Nas festas não havia bebidas alcoólicas, só o arico-rico – suco industrializado em pó
colocado em garrafas –, que tinha que ser dividido com os amigos, proporcionando momentos
de alegria e confusão.
Apesar das secas, minha família nunca passou fome, pois meu pai criava capotes e
cabras; por esse motivo não nos faltava leite. Raramente chovia, mas quando acontecia
era o maior alvoroço! Todos corriam em busca de baldes para armazenar água e eu ainda
brincava com as outras crianças na chuva. A água que caía do céu era fresquinha, contrastando
com a terra quente, e quando se misturavam produziam uma fumaça que causava
um clima de mistério. A forte chuva formava um pequeno lameiro, que, misturado à terra,
parecia um rio de chocolate. A magia da água tocando o meu rosto era muito forte.
Nessas horas o trabalho era esquecido.
Naquele tempo, a chuva era a maior alegria e a rua transformava-se em um mundo
fantástico. Além das brincadeiras no lamaçal que escorria pela rua, modelávamos panelinhas
de barro para brincar de comidinha, fazíamos bonecos de sabugo de milho ou casca
de melancia, construíamos casinhas e redes de palha para pastorar o roçado...

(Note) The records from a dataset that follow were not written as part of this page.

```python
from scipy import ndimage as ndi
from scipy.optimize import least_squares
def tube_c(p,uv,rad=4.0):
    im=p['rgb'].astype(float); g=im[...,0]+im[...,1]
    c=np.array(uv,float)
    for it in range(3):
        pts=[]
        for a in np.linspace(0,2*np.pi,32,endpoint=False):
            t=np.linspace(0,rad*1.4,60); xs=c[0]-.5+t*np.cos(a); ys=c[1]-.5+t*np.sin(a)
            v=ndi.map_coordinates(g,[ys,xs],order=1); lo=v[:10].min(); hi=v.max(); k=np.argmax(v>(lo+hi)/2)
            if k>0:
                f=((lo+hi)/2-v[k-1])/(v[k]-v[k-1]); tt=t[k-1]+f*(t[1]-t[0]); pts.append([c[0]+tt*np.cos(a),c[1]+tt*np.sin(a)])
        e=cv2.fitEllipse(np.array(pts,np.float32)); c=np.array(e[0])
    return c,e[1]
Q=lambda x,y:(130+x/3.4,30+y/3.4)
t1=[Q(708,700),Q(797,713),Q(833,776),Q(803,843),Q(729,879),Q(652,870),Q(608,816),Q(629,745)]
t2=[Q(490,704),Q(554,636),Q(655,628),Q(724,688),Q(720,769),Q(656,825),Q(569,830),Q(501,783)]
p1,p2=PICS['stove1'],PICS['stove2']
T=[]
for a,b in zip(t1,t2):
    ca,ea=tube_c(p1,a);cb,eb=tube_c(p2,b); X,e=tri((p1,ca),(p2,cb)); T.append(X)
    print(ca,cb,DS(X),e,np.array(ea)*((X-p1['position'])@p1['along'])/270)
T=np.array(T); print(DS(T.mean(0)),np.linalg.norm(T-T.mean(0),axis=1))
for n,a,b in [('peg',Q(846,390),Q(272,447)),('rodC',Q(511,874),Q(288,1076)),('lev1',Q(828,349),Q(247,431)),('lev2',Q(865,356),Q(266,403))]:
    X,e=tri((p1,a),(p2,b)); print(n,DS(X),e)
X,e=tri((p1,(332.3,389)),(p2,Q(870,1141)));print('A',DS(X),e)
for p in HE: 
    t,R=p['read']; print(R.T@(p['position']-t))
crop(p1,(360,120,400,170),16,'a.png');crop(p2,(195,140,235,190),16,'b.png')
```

Quando não chovia era uma tristeza de dar dó, não havia mais a magia e sobrava tempo
para brincar pela manhã. Então, eu e a minha turma nos reuníamos nas casinhas de
palha. Lá construíamos brinquedos, conversávamos, fazíamos comidinhas de frutas e inventávamos
histórias cheias de mistérios e paixões.
Nossa vida se enchia de alegria, que vinha de muitos momentos: das brincadeiras, da
escola, da família e de quando chovia. O fim da história? Não sei, porque ainda vivo. Enquanto
viver, minhas memórias nunca irão acabar.

(Texto baseado na entrevista feita com a sra. Maria Nonata de Abreu, 58 anos.)